Evolutionary biologists have described clear-cut examples of selection at the level of the gene, such as meiotic drive and retrotransposons. In both of these cases, gene sequences increase their relative frequency in a population without necessarily providing benefits at other levels of organization. Meiotic-drive mutations (see segregation distortion) manipulate the machinery of chromosomal segregation so that chromosomes carrying the mutation are later found in more than half of the gametes produced by individuals heterozygous for the mutation, and for this reason the frequency of the mutation increases in the population. Retrotransposons are DNA sequences that generate copies of themselves that later insert themselves in the genome more or less randomly. Such insertions can be very mutagenic and thus reduce drastically individual fitness, so that there is strong selection against elements that are very active. Meiotic-drive alleles have also been shown to strongly reduce individual fitness.

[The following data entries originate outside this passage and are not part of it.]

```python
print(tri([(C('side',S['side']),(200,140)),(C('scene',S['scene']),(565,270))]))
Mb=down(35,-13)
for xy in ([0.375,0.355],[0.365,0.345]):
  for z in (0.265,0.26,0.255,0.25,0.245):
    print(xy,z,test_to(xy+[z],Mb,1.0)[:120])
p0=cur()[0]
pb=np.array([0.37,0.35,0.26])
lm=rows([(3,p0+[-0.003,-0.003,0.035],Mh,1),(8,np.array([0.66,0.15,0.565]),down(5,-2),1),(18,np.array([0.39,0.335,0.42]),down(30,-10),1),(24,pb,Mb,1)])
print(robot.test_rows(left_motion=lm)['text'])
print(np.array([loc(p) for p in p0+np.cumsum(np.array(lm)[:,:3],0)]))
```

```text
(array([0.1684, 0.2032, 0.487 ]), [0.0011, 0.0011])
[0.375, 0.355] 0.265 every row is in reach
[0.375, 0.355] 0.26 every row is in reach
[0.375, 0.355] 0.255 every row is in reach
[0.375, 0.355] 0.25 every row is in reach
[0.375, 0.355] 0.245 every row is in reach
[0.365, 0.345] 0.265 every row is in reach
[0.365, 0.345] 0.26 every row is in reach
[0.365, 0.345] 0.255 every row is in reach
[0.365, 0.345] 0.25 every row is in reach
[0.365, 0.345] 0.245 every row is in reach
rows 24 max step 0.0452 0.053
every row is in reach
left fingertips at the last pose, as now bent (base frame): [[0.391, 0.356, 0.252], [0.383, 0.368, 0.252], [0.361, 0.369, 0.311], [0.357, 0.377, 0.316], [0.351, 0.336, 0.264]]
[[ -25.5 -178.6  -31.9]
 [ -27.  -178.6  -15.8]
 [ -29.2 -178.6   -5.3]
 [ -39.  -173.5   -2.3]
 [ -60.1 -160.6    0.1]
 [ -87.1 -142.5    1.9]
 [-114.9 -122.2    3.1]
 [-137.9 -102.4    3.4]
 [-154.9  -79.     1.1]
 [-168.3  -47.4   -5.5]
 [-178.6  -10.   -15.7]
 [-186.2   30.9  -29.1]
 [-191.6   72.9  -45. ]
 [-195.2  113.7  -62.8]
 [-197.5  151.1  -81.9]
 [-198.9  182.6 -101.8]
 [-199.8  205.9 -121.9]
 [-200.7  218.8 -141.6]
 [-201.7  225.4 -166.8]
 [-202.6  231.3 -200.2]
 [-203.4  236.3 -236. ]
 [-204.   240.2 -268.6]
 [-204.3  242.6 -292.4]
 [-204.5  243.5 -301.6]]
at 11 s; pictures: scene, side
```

Selection at the level of the cell Edit

Leo Buss in his book The Evolution of Individuality proposes that much of the evolution of development in metazoans reflects the conflict between selective pressures acting at the level of the cell and those acting at the level of the multicellular individual. This perspective allows one to make sense straightforwardly of phenomena as diverse as cancer, gastrulation, and germ line sequestration. Cancer, e.g., occurs when individual cells in the body mutate and develop the ability of proliferating without the restrains acting on normal cells which this way are forced to serve the needs of the individual organism. However, one must be careful not to abuse such verbalizations to avoid that they be trivialized. The proliferation of specific cells of the vertebrate immune system to fight off infecting pathogens, e.g., could be described as a case of cellular selection, but it is better described as a case of programmed and exquisitely contained cellular proliferation.

Species selection and selection at higher taxonomic levels Edit

That selection can operate at and above the level of species remains controversial among biologists. One particular defender of the idea of species selection is S.J. Gould who has proposed the view that there exist macroevolutionary processes which shape evolution at and above the level of species and are not driven by the microevolutionary mechanisms that are stressed by the Modern Synthesis. If one views species as individuals that replicate (speciate) and die (go extinct), then species could be subject to selection and thus could change their occurrence over geological time, much as heritable selected-for traits change theirs over the generations.

For evolution to be driven by species selection, however, the patterns of differential persistence of species over geological time must be the result of selection for species-intrinsic properties rather than for properties of genes, cells, individuals, or populations of the species involved. In other words, species must be shown to have been units of selection whose properties were directly evaluated by selection. While the fossil record clearly shows differential persistence of species, examples of species-intrinsic properties subject to natural selection have been much harder to document.

ReferencesEdit

  • Gould, Stephen Jay (2002) The Structure of Evolutionary Theory. Harvard University Press.
  • Sober, Elliott (1984; 1993) The Nature of Selection: Evolutionary Theory in Philosophical Focus. The University of Chicago Press.